Профессора Стэнфордского университета Лазаря Флейшмана, знатока и исследователя творчества Бориса Пастернака слушать можно бесконечно – у него приятный голос и правильная русская речь, не обремененная модными словечками и «крылатыми» выражениями последних десятилетий, которые даже самый интеллигентный и образованный современный россиянин нет – нет да и вставит в разговор. У профессора Флейшмана подобного искушения нет: он, хотя и родился и вырос в Стране Советов, уже более трех десятилетий назад покинул ее пределы и с тех пор преподает русскую литературу за рубежом, а на бывшей родине бывает только наездами. Но знатокам и любителям творчества Пастернака ученый хорошо известен. Его дилогию «Борис Пастернак в двадцатые годы» и «Борис Пастернак в тридцатые годы» часто называют «лучшей биографией поэта и самым значительным образцом жанра научной биографии вообще». Он – автор вступления к 11 – томному полному собранию сочинений поэта, монографии «От Пушкина к Пастернаку. Избранные работы по поэтике и истории русской литературы» и многих других произведений. В Стэнфорде Флейшман редактирует известную в литературной среде славистическую серию Stanford Slavic Studies.
Наш разговор проходил в июне 2008 года на кафедре славистики Стэнфорда, расположенной в одном из крыльев старого и величественного здания в испанском стиле, построенного позапрошлом веке. И сам университет, и природа, его окружающая, удивительно красивы. А многовековые секвойи вместе с причудливыми пальмами до сих пор определяют стиль жизни студенческого городка. Мой муж, работающий в этом же университете, говорит, что буквально на каждой кафедре, в каждой лаборатории Стэнфорда есть свой собственный нобелевский лауреат, остальные же, в худшем случае, – просто выдающиеся ученые. И, разумеется, среди них есть выходцы из бывшего СССР.
Услышав от меня, что в Москве, в Театре у Никитских ворот поставили спектакль «Слепая красавица», мой собеседник удивился:
– Но ведь Пастернак эту пьесу не закончил… Мне кажется, она представляет интерес скорее для исследователей, чем для широкой публики…
– И сделан сразу по трем его незаконченным пьесам, – уточнила я. Как Вы считаете, почему в конце жизни поэт вообще взялся за драматургию, жанр, который до того момента был ему не близок?
– О спектакле, которого, к сожалению, не видел, судить не могу, но попытка сделать из незаконченного нечто законченное достойна уважения.
– А почему Пастернак решил обратиться к драматургии?

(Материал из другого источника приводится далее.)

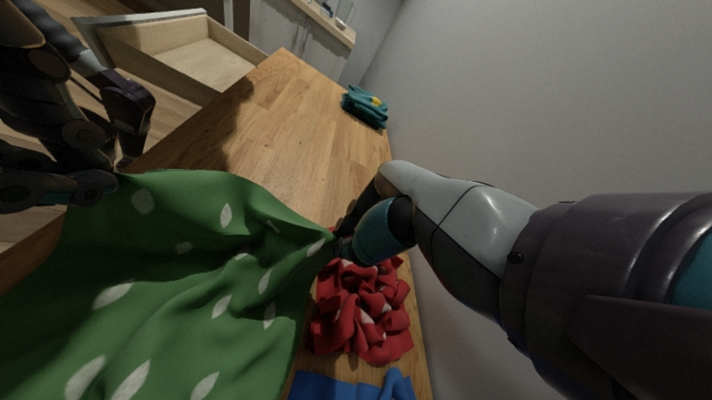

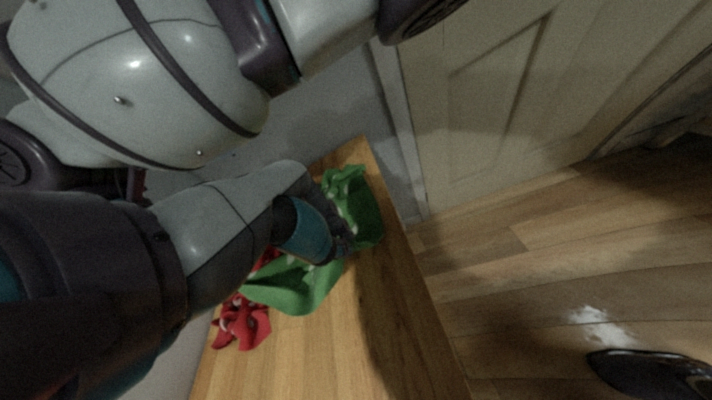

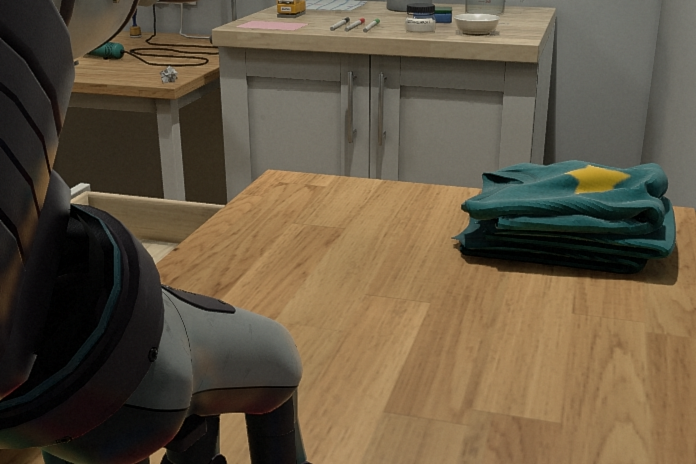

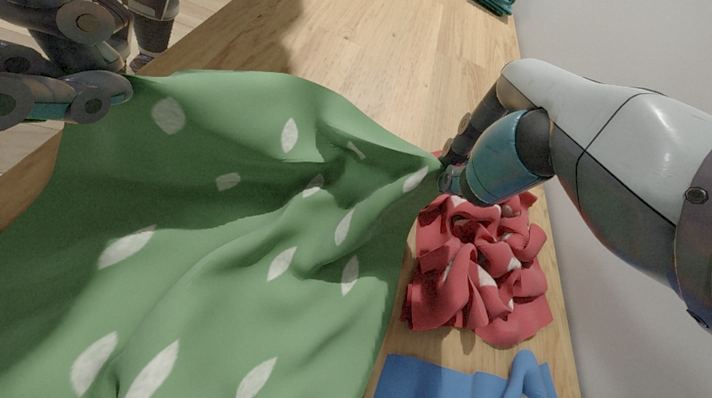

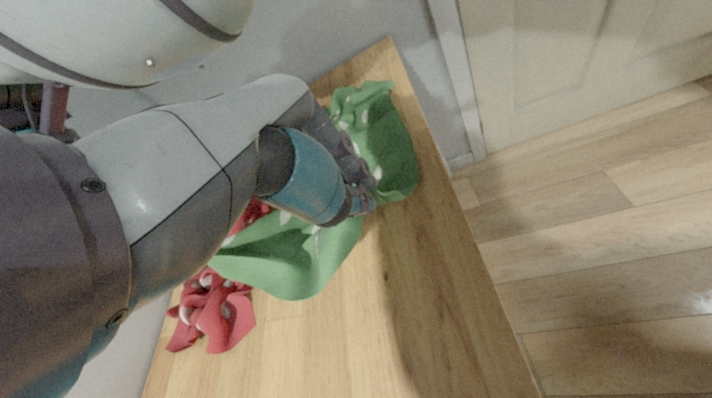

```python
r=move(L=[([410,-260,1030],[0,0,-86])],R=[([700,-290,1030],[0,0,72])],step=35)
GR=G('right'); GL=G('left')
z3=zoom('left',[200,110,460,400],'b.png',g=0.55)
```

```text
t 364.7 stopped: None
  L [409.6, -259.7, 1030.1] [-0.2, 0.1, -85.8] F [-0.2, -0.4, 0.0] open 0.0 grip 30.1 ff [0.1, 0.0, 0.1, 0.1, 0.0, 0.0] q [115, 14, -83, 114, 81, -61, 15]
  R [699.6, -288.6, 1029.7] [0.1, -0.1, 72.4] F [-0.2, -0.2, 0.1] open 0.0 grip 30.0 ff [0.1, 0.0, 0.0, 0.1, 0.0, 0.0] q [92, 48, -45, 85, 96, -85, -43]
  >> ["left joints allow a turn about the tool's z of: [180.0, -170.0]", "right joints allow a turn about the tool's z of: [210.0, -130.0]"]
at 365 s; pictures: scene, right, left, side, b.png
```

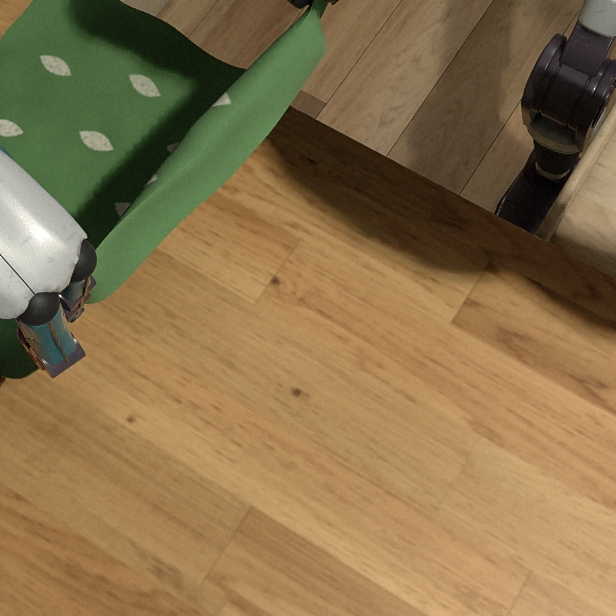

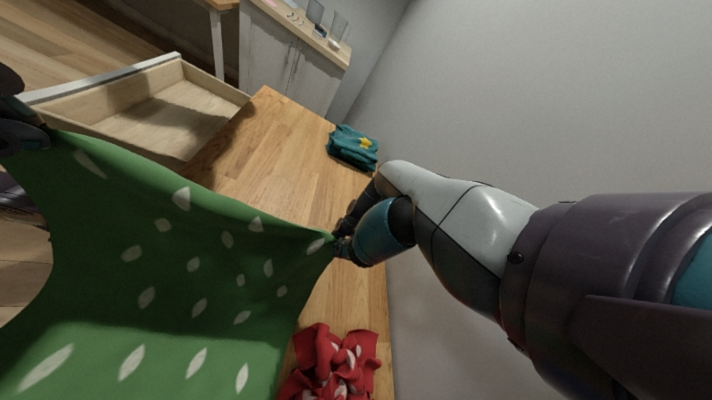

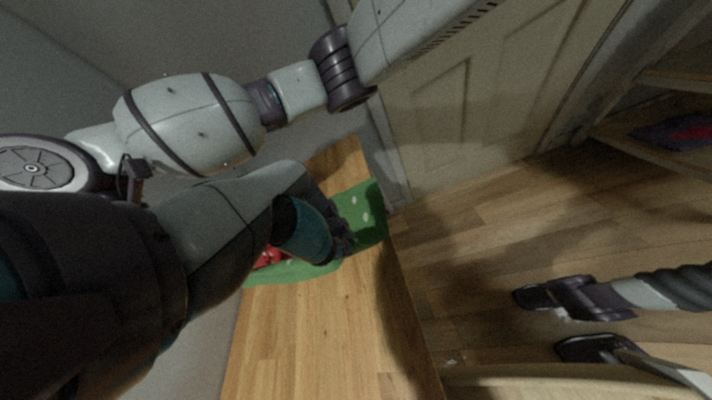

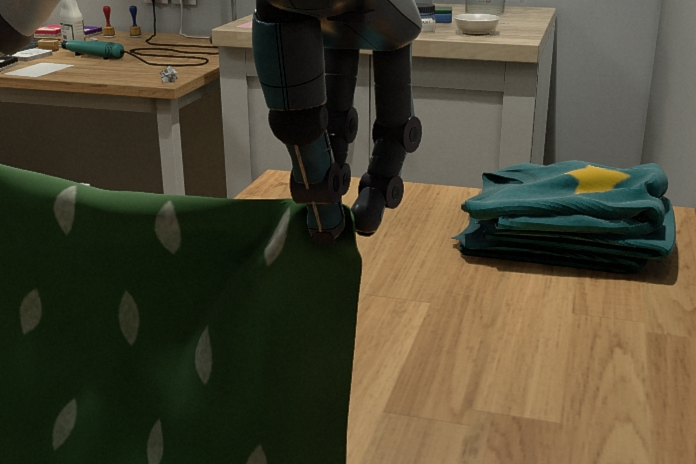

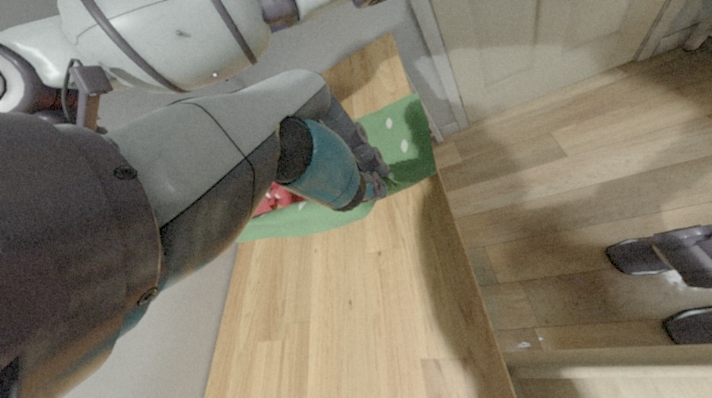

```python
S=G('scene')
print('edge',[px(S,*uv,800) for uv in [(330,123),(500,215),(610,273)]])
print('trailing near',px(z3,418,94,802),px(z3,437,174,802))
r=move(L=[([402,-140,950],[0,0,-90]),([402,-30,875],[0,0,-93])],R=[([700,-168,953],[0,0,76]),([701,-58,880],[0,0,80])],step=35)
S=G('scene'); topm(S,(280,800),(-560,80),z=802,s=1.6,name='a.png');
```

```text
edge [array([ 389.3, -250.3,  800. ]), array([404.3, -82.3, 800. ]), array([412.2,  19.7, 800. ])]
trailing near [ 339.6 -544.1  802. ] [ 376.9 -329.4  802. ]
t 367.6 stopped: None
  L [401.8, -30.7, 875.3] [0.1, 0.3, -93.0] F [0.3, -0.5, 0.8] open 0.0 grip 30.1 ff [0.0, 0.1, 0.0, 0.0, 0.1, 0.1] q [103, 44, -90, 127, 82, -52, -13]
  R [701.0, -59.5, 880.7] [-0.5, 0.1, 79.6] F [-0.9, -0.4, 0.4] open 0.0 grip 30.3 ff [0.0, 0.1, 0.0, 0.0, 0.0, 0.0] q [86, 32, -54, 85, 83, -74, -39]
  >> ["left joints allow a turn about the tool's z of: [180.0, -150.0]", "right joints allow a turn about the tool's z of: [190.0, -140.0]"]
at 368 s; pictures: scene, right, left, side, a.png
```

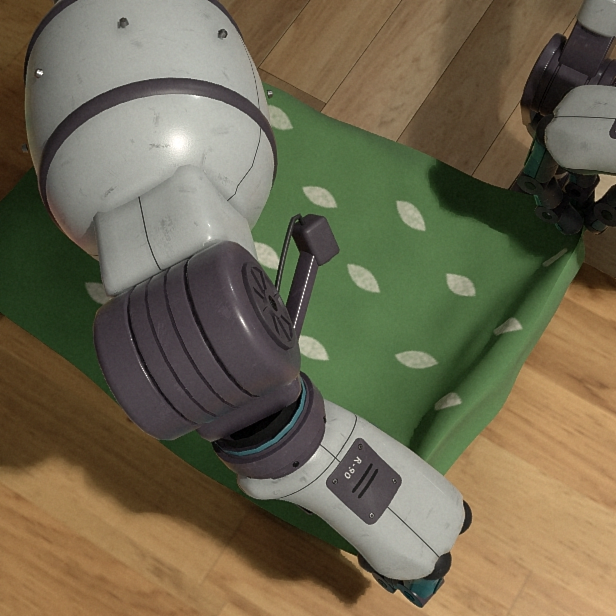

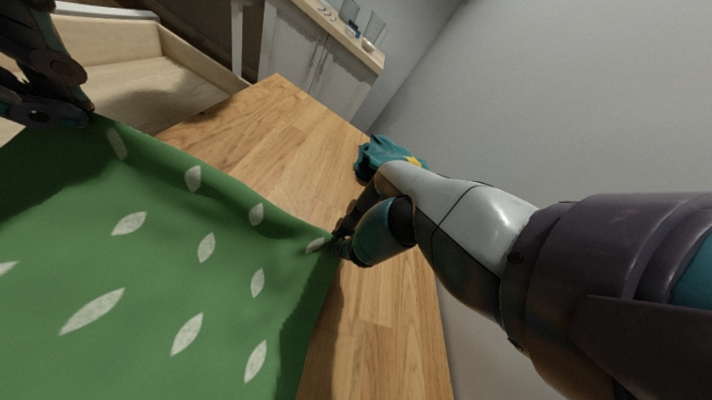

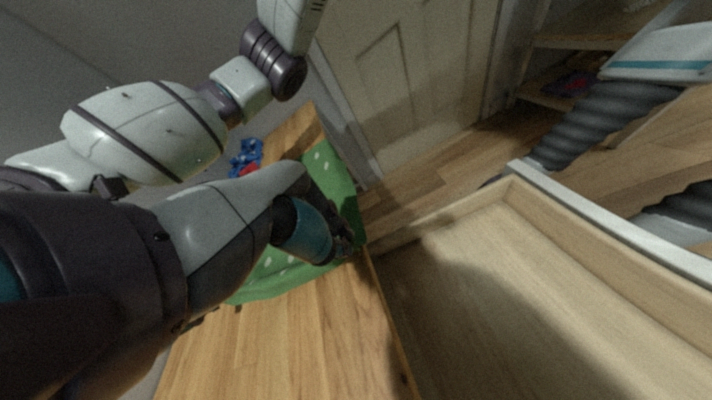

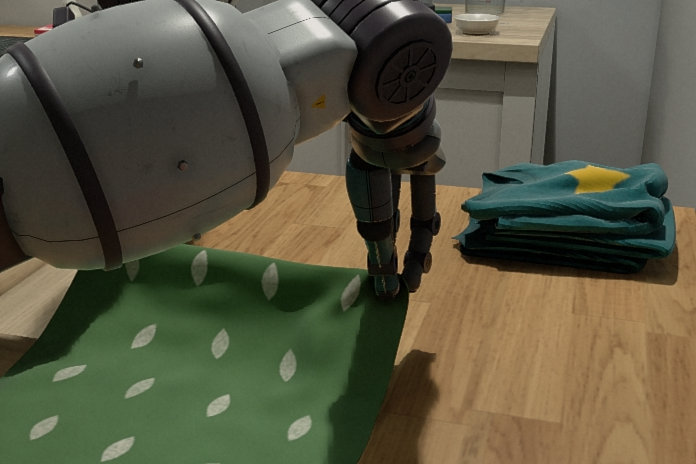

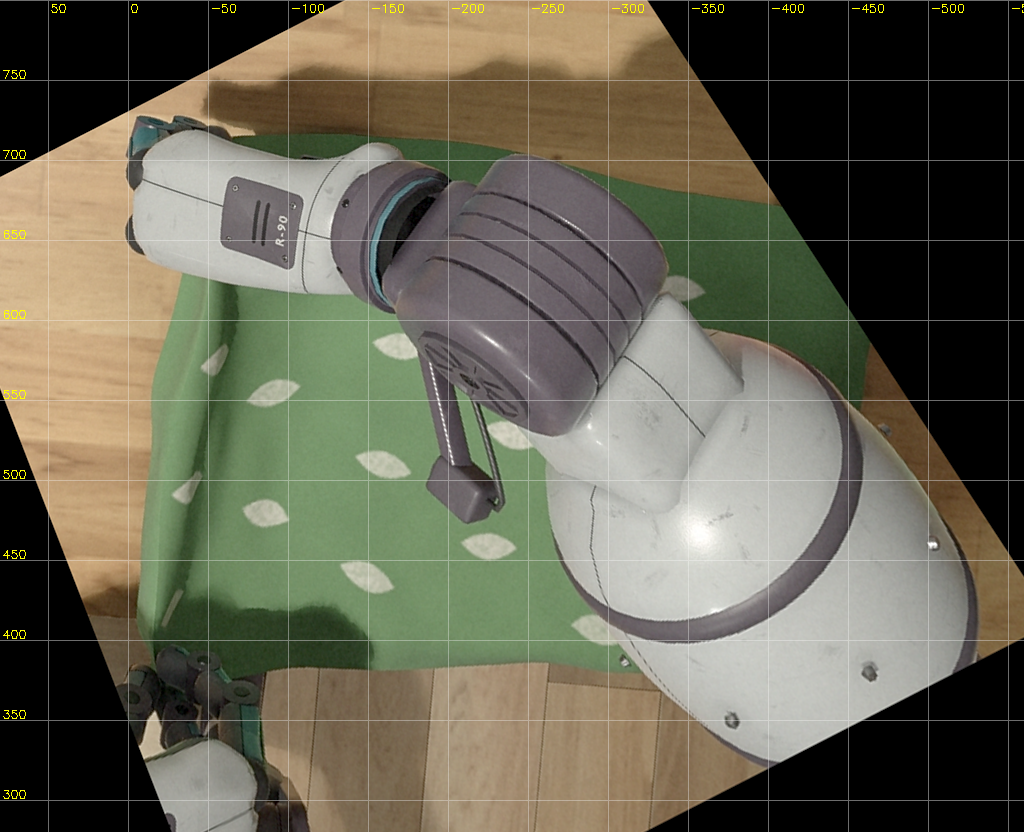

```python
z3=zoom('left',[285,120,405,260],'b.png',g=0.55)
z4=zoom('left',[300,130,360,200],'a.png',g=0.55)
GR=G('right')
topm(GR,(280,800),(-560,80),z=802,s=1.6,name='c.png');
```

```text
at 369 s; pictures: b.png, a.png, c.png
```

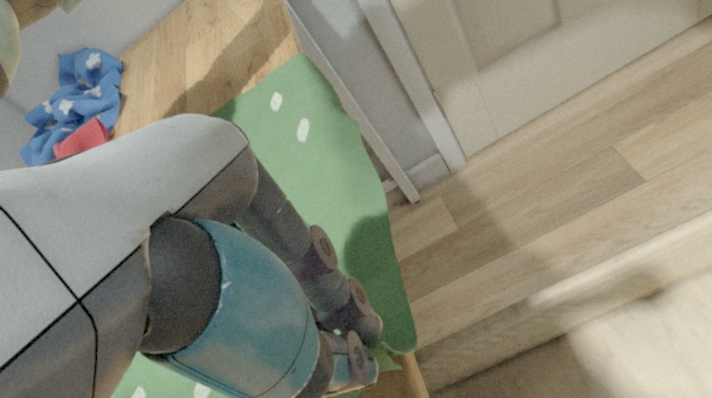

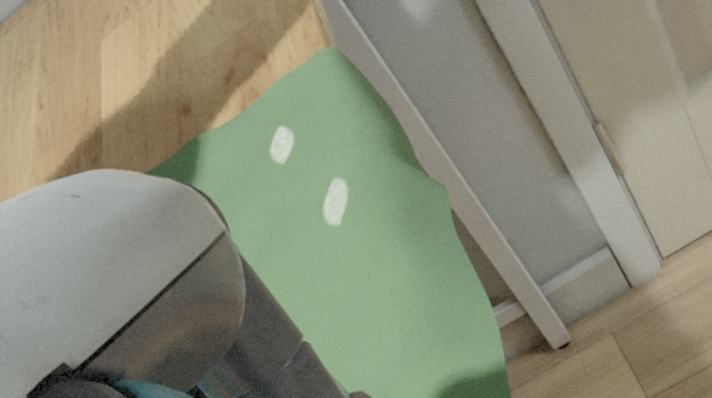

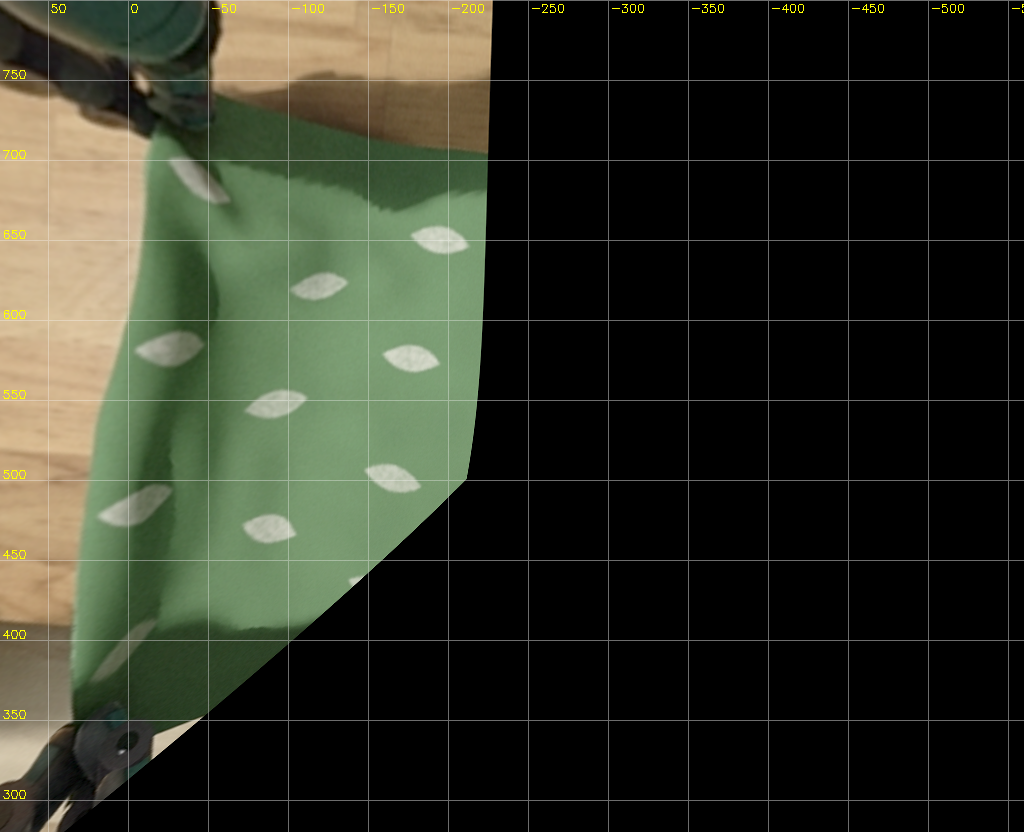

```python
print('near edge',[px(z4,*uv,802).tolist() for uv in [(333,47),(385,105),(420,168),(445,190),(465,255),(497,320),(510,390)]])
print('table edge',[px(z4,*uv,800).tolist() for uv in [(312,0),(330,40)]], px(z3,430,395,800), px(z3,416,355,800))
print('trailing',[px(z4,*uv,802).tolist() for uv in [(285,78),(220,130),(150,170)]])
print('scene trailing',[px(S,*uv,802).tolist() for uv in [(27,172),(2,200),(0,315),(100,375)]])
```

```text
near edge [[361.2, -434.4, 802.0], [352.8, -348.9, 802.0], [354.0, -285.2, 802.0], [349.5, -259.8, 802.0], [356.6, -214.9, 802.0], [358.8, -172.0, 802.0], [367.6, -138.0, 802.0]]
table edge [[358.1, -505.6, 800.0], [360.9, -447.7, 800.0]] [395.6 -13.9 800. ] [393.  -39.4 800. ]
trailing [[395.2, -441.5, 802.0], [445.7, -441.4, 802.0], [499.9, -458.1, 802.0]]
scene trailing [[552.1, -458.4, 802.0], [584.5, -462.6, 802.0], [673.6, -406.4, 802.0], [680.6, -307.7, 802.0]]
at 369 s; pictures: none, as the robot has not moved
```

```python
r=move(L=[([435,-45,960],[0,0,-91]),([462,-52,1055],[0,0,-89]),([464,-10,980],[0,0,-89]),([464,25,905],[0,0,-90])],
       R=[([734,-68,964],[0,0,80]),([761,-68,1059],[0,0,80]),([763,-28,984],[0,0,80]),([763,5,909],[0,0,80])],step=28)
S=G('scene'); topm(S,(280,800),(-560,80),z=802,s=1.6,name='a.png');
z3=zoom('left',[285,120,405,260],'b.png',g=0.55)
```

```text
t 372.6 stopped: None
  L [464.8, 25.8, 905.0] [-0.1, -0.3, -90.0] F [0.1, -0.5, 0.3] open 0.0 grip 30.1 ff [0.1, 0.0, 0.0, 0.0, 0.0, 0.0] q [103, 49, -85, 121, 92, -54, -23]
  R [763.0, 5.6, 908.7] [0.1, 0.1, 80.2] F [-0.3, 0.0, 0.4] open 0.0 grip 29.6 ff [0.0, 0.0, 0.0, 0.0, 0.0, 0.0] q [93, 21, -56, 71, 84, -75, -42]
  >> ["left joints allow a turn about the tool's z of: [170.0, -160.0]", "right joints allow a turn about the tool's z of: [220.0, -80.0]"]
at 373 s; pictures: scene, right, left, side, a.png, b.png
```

– Думаю, технические задачи построения диалога представляли для него в поздний период особую трудность и потому особую притягательность. Недаром он пытался воссоздать язык ушедшей эпохи, 19 века, с его чертами, исчезавшими или исчезнувшими в советское время. Отсюда и появление в репликах его персонажей такого русопятского, что ли, языка.